Il bilancio delle vittime si aggiorna al suono delle sirene di allarme e del sibilo dei razzi e delle bombe. Nella Striscia di Gaza si contano almeno 82 morti e 500 feriti, 115 dei quali sono bambini e adolescenti. Le autorità israeliane parlando di 6 morti. Quelle che ormai non si contano più sono le aggressioni, i linciaggi, le violenze – molte delle quali diffuse via social – con protagonisti arabi e israeliani, abitanti anche di centri urbani che fino a pochi giorni fa erano luoghi di convivenza.
Una violenza cieca e mai vista. “Una violenza cieca e mai vista prima che sta coinvolgendo tante città con comunità miste come Tel Aviv, Jaffa, Lod, Ramle, Haifa” dichiara al Sir il patriarca che aggiunge:
“siamo sull’orlo della guerra civile”.
“Non ci siamo chiaramente ancora arrivati e speriamo di non arrivarci”. E non si tratta nemmeno di “una terza Intifada perché rispetto a quelle passate, oggi abbiamo a che fare con generazioni che vivono prospettive totalmente diverse e in contesti socio-politici profondamente mutati visti gli sviluppi politici in Israele e nei Territori palestinesi, a Gaza con Hamas. Contesti mutati anche se collegati tra loro”. Per Pizzaballa, 30 anni di vita trascorsi in Terra Santa,
“ciò che stiamo osservando oggi è il risultato di anni di politica di disprezzo e anche di abbandono”.
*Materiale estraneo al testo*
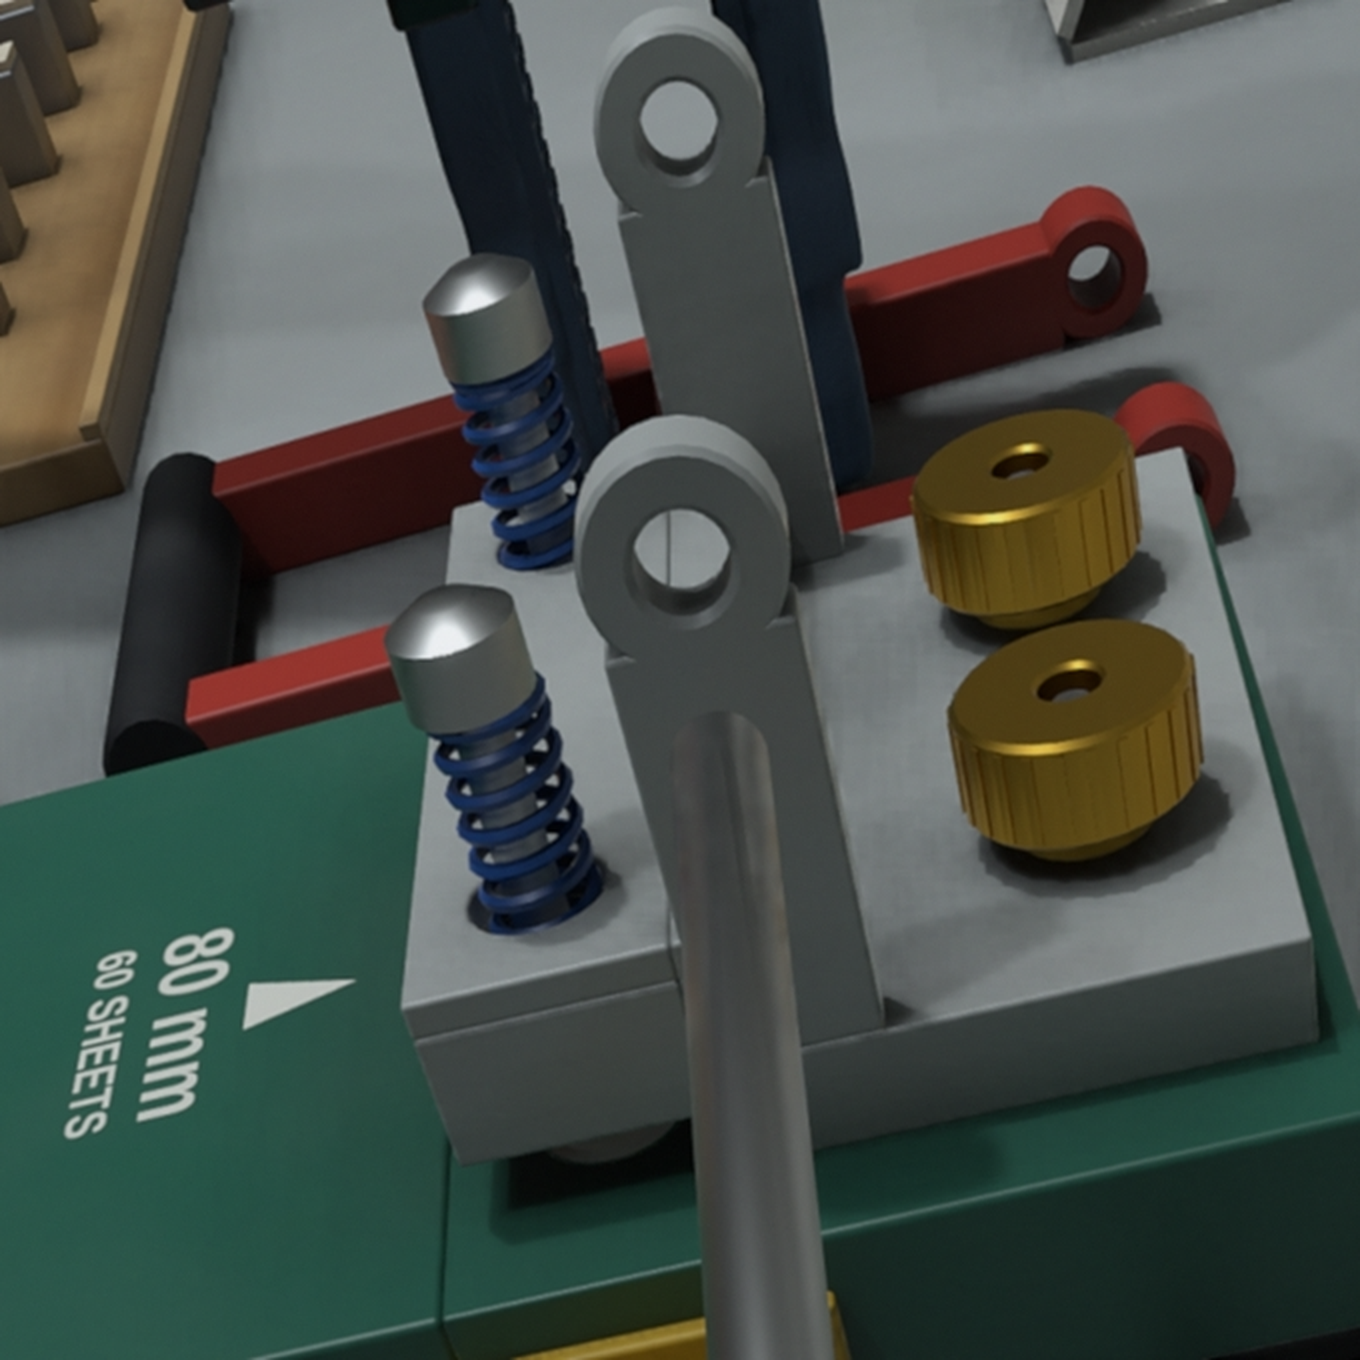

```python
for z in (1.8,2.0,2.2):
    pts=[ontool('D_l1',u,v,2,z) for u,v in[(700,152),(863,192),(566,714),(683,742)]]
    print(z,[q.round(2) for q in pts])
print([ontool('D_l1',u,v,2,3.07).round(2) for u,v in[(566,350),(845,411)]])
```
Per esempio, “uno dei temi caldi all’interno della comunità araba in Israele, è quello della sicurezza contro la criminalità. Un tema in qualche modo trascurato da parte delle istituzioni israeliane preposte. Adesso sta venendo fuori la politica di disprezzo portata avanti dalle formazioni estremiste di destra. Il disprezzo è sempre l’anticamera della violenza”.
Paura tra i cristiani. In questo clima di violenza diffusa a farne le spese sono anche le comunità cristiane: “ci sono stati dei casi di aggressione ad alcune famiglie, non per motivi religiosi ma perché arabe – rivela Pizzaballa -. Ho sentito un po’ tutte le nostre realtà. Mi hanno chiamato dalle parrocchie per chiedere di fare qualcosa, di promuovere incontri con ebrei e musulmani, in modo da calmare la situazione. Nella gente c’è tanta sorpresa e grande preoccupazione per una violenza che è esplosa in maniera molto veloce ed inaspettata, evidente segno di una stanchezza che covava da tempo.
Ciò che si percepisce è una inadeguatezza da parte di tanti israeliani e palestinesi che non riescono a fronteggiare questa situazione: da un lato, sono desiderosi di continuare a vivere insieme nel rispetto reciproco e, dall’altro, si sentono tirati – lacerati – da forze estremiste che un tempo latenti oggi sono emerse con drammatica virulenza”.
Ricucire gli strappi ripartendo dalle scuole. “Ricucire questi strappi non sarà facile – ammette il patriarca – per ricostruire la fiducia ci vorrà molto tempo e soprattutto e richiederà un’azione comune”. Anzitutto da parte della politica:
“non si potrà più permettere che una politica, anche di alto livello, usi il linguaggio del disprezzo e dell’antagonismo come accaduto molte volte da parte di alcuni elementi che siedono anche in Parlamento”.
“È importante, alla stessa maniera, che le comunità e i leader religiosi lavorino in questa direzione. Ricostruire la fiducia è un lavoro lungo e non dobbiamo farci troppe illusioni sperando in risultati veloci. Si tratta di un lavoro che parte da lontano, dalle scuole, in primis, insegnando la convivenza, il rispetto, la tolleranza e il diritto”. Che è quello che si fa da decenni nelle scuole del Patriarcato e della Custodia. “Sono frutti che noi non vedremo – conclude Pizzaballa – ma che vedranno le prossime generazioni. Ma solo se avremo lavorato bene”.